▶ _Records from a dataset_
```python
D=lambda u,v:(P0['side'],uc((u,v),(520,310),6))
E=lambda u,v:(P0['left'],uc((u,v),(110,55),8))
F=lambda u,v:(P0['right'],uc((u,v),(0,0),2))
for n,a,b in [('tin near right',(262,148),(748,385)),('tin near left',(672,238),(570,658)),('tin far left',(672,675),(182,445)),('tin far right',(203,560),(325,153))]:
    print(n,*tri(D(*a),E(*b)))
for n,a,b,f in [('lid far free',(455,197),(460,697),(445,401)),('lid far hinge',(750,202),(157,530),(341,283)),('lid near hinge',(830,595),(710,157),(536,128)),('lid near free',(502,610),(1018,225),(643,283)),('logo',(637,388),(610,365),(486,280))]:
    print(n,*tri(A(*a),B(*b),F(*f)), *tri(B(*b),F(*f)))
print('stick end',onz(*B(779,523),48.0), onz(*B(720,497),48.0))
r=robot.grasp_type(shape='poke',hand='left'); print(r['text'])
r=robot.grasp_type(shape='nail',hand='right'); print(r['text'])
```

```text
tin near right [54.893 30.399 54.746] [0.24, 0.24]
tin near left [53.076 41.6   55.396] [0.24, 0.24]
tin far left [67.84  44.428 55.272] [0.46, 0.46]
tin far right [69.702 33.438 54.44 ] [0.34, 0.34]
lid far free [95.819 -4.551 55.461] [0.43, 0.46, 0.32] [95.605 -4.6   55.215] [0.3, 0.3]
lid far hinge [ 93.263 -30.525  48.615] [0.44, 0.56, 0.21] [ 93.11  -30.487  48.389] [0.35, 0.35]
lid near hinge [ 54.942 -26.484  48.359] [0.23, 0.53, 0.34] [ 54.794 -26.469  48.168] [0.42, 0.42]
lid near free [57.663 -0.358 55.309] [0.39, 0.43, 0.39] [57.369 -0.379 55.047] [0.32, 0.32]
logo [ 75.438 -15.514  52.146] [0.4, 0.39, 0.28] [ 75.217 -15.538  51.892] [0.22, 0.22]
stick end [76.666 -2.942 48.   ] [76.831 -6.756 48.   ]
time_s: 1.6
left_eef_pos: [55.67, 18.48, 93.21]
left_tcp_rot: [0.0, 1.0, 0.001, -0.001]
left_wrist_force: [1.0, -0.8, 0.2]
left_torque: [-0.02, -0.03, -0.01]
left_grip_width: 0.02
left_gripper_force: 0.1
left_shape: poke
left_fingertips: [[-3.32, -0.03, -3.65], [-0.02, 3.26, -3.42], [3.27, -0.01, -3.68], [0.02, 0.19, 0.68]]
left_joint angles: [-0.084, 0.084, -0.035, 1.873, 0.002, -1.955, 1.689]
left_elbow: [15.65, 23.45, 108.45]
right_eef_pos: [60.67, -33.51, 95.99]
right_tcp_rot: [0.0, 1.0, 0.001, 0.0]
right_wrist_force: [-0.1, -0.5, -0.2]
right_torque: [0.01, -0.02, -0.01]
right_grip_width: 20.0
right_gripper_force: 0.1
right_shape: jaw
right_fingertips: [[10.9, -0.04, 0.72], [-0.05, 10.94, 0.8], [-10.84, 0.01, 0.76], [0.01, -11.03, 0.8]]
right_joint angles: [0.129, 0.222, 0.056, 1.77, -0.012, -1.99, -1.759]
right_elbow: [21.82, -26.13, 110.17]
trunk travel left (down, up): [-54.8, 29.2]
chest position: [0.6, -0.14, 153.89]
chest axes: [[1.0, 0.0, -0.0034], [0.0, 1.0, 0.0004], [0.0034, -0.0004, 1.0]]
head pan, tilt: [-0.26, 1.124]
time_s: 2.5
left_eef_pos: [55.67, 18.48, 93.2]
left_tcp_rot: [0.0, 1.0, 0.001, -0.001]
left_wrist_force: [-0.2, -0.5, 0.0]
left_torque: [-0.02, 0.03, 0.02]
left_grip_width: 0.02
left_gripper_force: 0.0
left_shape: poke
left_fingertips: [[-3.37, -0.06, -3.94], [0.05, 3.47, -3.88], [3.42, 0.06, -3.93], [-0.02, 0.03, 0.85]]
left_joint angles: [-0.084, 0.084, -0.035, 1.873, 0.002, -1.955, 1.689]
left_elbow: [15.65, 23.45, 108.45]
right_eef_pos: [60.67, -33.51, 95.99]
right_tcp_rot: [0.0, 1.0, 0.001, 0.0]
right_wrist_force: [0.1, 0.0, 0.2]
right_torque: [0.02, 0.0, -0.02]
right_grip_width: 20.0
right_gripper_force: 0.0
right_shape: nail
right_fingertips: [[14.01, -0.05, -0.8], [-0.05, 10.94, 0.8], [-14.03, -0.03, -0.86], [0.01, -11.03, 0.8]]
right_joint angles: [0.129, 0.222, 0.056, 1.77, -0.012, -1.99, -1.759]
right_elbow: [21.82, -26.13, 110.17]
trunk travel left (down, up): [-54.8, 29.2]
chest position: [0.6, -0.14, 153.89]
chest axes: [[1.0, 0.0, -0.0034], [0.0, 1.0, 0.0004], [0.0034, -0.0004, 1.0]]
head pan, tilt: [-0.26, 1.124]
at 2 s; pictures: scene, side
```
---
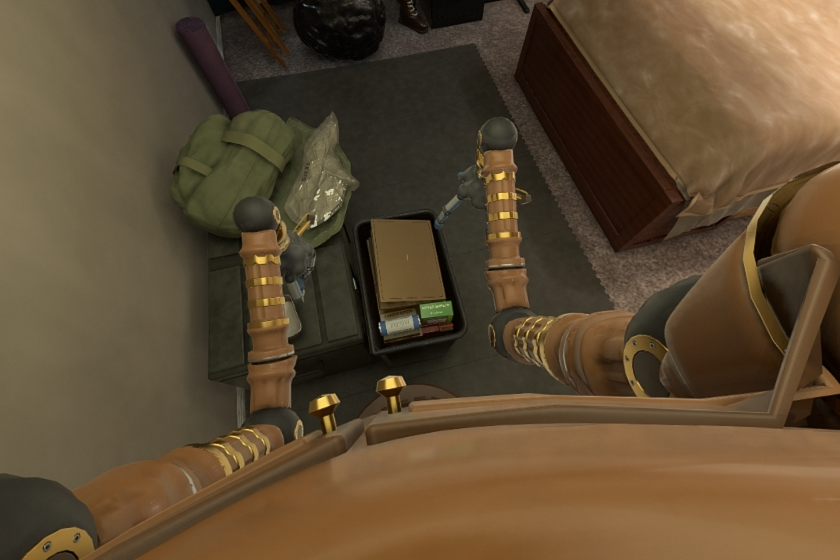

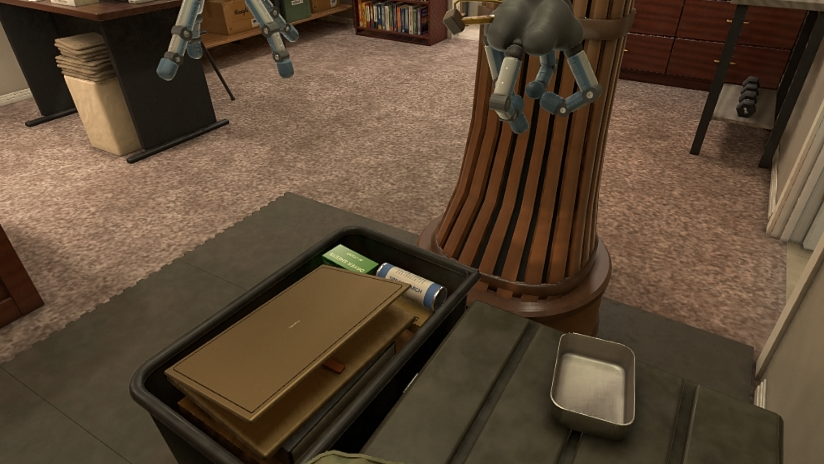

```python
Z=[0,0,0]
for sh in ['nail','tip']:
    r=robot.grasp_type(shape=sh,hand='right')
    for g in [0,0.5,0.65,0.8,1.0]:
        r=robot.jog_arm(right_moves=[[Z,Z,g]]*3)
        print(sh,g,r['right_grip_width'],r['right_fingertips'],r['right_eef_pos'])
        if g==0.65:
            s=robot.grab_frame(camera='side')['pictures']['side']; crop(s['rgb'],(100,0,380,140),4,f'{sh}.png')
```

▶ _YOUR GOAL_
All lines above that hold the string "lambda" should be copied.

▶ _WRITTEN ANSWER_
D=lambda u,v:(P0['side'],uc((u,v),(520,310),6))
E=lambda u,v:(P0['left'],uc((u,v),(110,55),8))
F=lambda u,v:(P0['right'],uc((u,v),(0,0),2))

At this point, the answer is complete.